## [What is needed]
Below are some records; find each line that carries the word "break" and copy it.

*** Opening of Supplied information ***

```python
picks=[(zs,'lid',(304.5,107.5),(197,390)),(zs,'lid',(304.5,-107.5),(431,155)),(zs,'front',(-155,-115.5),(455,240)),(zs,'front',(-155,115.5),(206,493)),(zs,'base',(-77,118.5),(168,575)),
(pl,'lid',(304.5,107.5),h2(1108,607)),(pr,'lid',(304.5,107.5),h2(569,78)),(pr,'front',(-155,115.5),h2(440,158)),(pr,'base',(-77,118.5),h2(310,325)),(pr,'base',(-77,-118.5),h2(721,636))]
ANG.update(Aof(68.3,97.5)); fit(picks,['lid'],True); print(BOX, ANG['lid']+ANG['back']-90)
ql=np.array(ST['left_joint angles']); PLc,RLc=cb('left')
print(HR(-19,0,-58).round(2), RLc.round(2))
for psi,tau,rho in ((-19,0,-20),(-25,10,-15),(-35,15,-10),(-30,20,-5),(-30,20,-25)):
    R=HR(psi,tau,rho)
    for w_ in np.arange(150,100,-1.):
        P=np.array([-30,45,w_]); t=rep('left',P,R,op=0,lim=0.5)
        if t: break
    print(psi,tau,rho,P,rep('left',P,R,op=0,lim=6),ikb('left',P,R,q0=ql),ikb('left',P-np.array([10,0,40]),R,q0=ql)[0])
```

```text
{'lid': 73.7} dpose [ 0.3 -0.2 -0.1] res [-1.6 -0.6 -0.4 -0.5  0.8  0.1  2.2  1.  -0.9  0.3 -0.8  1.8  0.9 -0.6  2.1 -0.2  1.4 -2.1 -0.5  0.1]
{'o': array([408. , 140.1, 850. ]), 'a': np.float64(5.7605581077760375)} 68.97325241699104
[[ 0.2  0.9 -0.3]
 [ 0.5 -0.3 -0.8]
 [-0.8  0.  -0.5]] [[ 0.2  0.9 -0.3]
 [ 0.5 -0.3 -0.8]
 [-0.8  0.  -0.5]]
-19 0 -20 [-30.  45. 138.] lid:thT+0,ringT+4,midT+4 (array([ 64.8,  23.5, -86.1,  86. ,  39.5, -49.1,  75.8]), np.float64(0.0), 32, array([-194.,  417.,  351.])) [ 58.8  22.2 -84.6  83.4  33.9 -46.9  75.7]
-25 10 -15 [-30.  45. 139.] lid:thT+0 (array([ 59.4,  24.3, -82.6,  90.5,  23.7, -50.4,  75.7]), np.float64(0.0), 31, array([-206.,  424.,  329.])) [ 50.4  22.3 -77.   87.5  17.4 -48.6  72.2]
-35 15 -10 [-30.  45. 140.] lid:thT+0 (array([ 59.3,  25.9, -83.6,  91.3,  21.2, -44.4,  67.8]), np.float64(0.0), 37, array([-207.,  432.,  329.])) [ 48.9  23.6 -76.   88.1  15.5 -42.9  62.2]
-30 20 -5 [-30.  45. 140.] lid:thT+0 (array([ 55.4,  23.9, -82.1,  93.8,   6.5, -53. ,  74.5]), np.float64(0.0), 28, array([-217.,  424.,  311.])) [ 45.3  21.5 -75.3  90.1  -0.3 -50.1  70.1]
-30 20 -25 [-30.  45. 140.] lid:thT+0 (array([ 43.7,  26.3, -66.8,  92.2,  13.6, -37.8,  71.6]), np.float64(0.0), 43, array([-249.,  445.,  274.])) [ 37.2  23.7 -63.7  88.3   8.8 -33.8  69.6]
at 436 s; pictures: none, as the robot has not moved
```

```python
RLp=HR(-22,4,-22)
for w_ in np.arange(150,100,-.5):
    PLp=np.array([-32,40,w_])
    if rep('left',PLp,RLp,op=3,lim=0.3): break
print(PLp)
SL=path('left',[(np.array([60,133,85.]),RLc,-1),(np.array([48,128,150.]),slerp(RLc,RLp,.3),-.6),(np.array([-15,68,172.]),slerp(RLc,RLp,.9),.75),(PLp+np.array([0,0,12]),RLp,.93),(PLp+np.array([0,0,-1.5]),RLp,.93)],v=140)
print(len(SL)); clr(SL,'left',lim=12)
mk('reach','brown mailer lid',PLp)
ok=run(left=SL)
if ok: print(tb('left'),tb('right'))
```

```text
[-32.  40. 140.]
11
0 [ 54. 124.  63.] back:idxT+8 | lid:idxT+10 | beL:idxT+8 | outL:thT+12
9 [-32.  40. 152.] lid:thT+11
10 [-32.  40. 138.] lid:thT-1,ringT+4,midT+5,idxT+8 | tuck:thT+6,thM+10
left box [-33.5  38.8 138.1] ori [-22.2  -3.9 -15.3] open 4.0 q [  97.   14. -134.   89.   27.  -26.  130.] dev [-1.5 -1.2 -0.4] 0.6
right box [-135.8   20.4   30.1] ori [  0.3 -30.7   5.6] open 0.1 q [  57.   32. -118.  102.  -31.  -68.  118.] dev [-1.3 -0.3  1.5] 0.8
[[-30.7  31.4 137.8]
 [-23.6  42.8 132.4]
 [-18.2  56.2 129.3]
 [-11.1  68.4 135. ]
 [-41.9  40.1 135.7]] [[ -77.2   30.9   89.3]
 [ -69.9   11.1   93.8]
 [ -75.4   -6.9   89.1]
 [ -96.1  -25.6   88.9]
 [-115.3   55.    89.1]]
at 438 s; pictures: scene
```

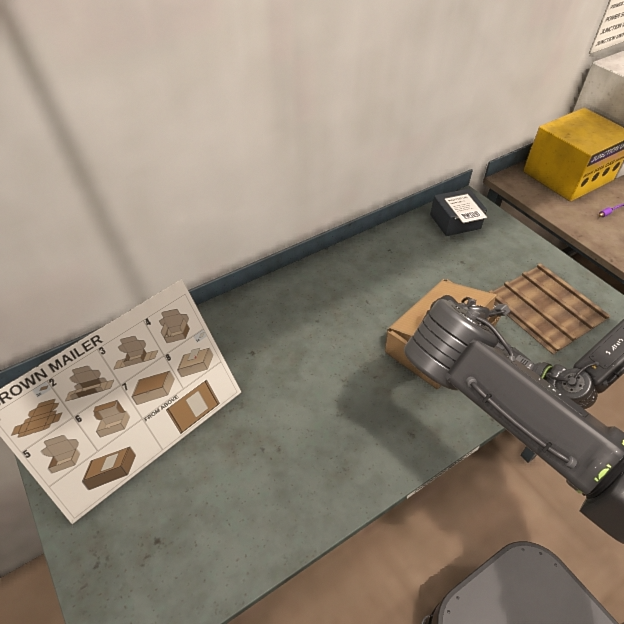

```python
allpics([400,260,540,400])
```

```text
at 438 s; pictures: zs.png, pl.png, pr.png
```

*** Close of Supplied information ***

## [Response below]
        if t: break
    if rep('left',PLp,RLp,op=3,lim=0.3): break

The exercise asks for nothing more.